梁漱溟晚年口述回忆录便以父亲的这个问号为书名——《这个世界会好吗》。

梁济试图以死唤醒人们继续变革的决心。半年后的1919年5月4日,他的儿子梁漱溟所在的大学爆发了一场惊天的学生抗议活动,史称“五四运动”。

“五四运动”的划时代意义,当时便被人敏感地预测到了。就在学生运动爆发的那几天,大哲学家约翰·杜威正好在北京访问。他在写于6月1日的信中说:“我们正目睹一个国家的新生,而出生总是艰难的。”

梁启超也在听到梁济的死讯后深感惋惜。他写道:“自先生殉节后,启超在报中读遗言,感涕至不可仰,深自懊悔并世有此人,在我乃不获一见……《伏卵录》中相教之语虽不多,正如晦翁所谓一棒一条痕,一掴一掌血,其所以嘉惠启超者实在大。”同时他还叮瞩梁漱溟在“春秋祀典时,得间为我昭告;为言:启超落齿不感忘先生之教,力求以先生之精神拯救天下溺……”“此种俊佛坚卓的人格感化,吾敢信其片纸只字皆关世道,其效力即不见于今,亦必见于后……继述而光之大,责先生故不死矣”。

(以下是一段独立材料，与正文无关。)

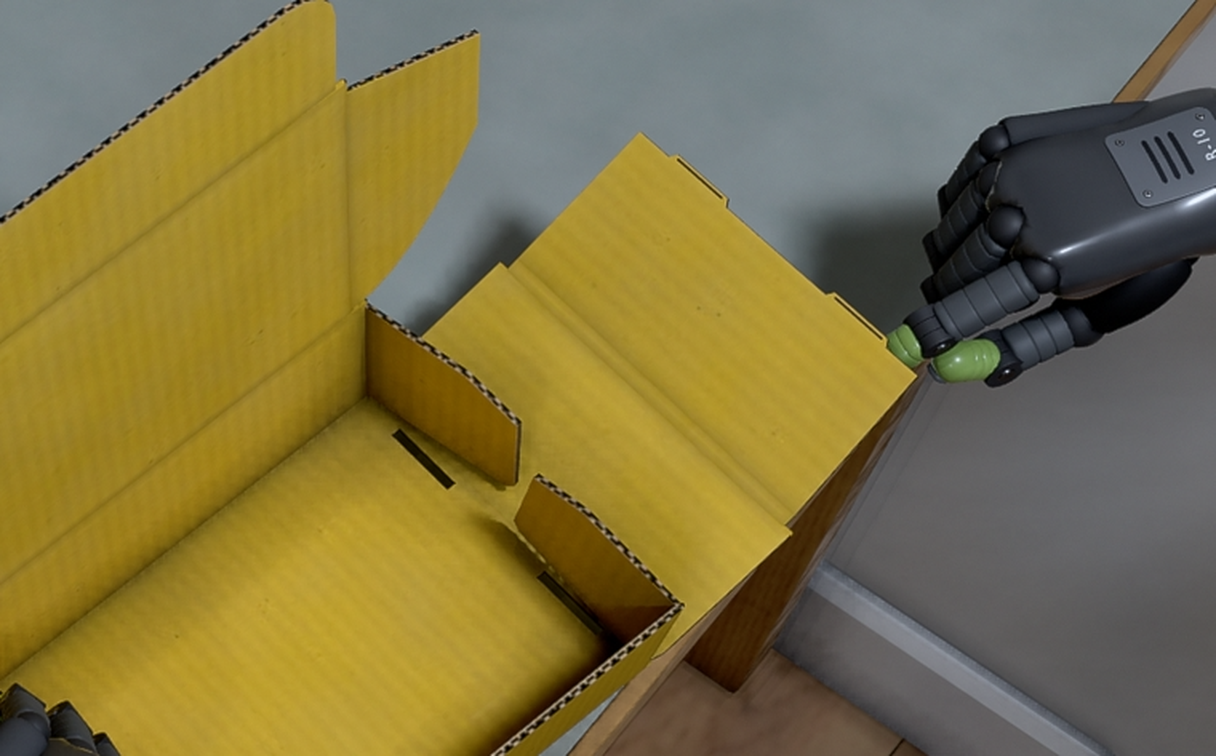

陶孟和尽管尤为佩服于梁济“坚强不屈的性格、谨慎廉洁的操行、忠于妻友的热诚”,但他认为:“在现在一切事物都商业化的时代里,竟有巨川先生这样的人,实在是稀有的现象。我虽然十分的敬重巨川先生,我虽然希望自己还有旁人都能像巨川先生那样的律己,对于父母、家庭、朋友、国家或主义那样的忠诚,但是我总觉得自杀不应该是他老先生所采的办法”。

徐志摩评述道:“它的起源与所能发生的效果,决不是我们常识所能测量,更不是什么社会的或是科学的评价标准所能批判的。在我们一班信仰(你可以说迷信)精神生命的痴人,在我们还有寸土可守的日子,决不能让实利主义的重量完全压倒人的性灵的表现,更不能容忍某时代迷信(在中世是宗教,现代是科学)的黑影完全淹没了宇宙间不变的价值。”

陈独秀从传统的角度赞扬了梁济。他认为“梁先生自杀的宗旨,……是想用对清殉节的精神,来倡导中国的纲常名教,救济社会的坠落”。因此他不赞成梁济是“单纯殉了清朝”。同时他明确指出:新时代的人们不必学其舍生取义的做法,但应有他那种救济社会坠落的勇气和真诚纯洁的精神。

当时刚刚丧父的胡适亦强调公众要从梁济的悲剧中吸取教训,“养成一种欢迎新思想的习惯,使新知识新思想可以源源进来”。

李大钊亦在《北京的“华严”》一文中表达了对事态的高度关注,并指出:“他们对于自己的生命,比那些醉生梦死的青年,历仕五朝的元老还亲切的多呢。”

傅斯年在《心气薄弱之中国人》中尽管将梁济和辜鸿铭、张勋并列为守旧的象征,但文章同时也指出:“任凭他是什么主义,只要有主义就比没有主义好。就是他主义食辜汤生、张勋……都可以,总比见风使舵好。”

我们站在这个荒凉的世界上,
我们是廿世纪的众生骚动在它的黑暗里,
我们有机器和制度却没有文明
我们有复杂的感情却无处归依
我们有很多的声音而没有真理
我们来自一个良心却各自藏起。

时至今日,“这个世界会好吗?”这句疑问仍回荡在华夏大地上,回荡在每个人的头顶上,回荡在每个人的脑海中。或许再也没有能说清,明天会怎样,这个世界会好吗?